Ultrafast
excited-state dynamics of CuCl4
2– in
acetonitrile is studied by femtosecond broadband transient absorption
spectroscopy following excitation of the complex into all ligand-field
(LF or d–d) states and into the two ligand-to-metal charge
transfer (LMCT) states corresponding to the most intense steady-state
absorption bands. The LF excited states are found to be nonreactive.
The lowest-lying 2E LF excited state has a lifetime less
than 150 fs, and the lifetimes of the second (2B1) and the third (2A1) LF excited states are
1 and 5 ps, respectively. All three LF states decay directly into
the ground 2B2 state. Such significant differences
in excited-state decay time constants were rationalized computationally
through time-dependent density functional theory (TD-DFT) computations.

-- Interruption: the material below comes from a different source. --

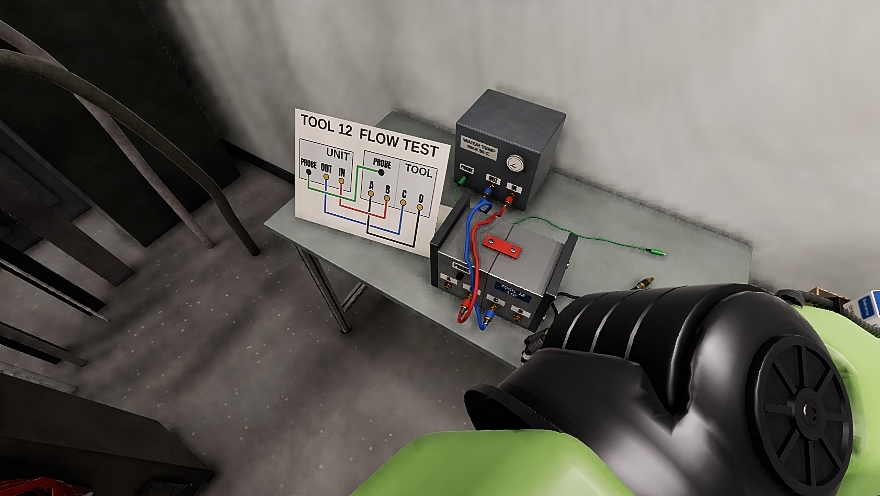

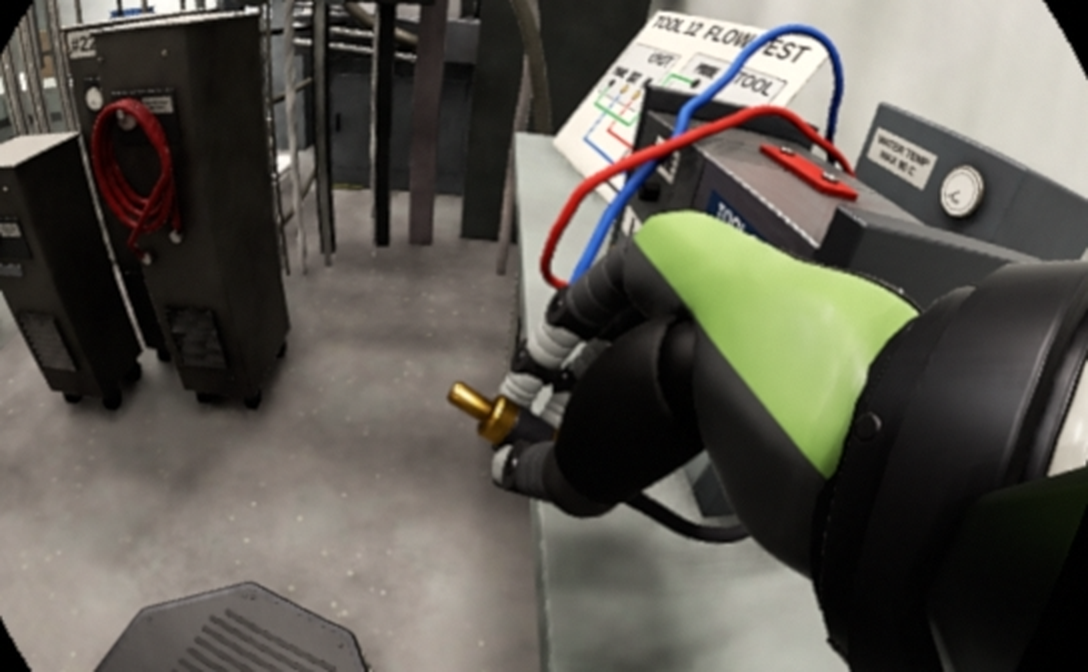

TD-DFT mapping of the relaxation pathway along the symmetric Cl–Cu–Cl
umbrella bending vibration gives evidence for a conical intersection
between the 2E excited state and the ground 2B2 state. The LMCT states decay within 200 fs with the
primary deactivation mode consistent to be Cu–Cl stretch. A
fraction of the CuCl4
2– complexes excited
into the LMCT states undergoes ionic dissociation to form products
that survive longer than 1 ns. The remaining fraction undergoes internal
conversion, which can be viewed as back electron transfer, populating
the lower vibrationally hot LF states. The LF states populated from
the LMCT states exhibit the same lifetimes as the Franck–Condon
LF states and likewise decay directly into the ground state.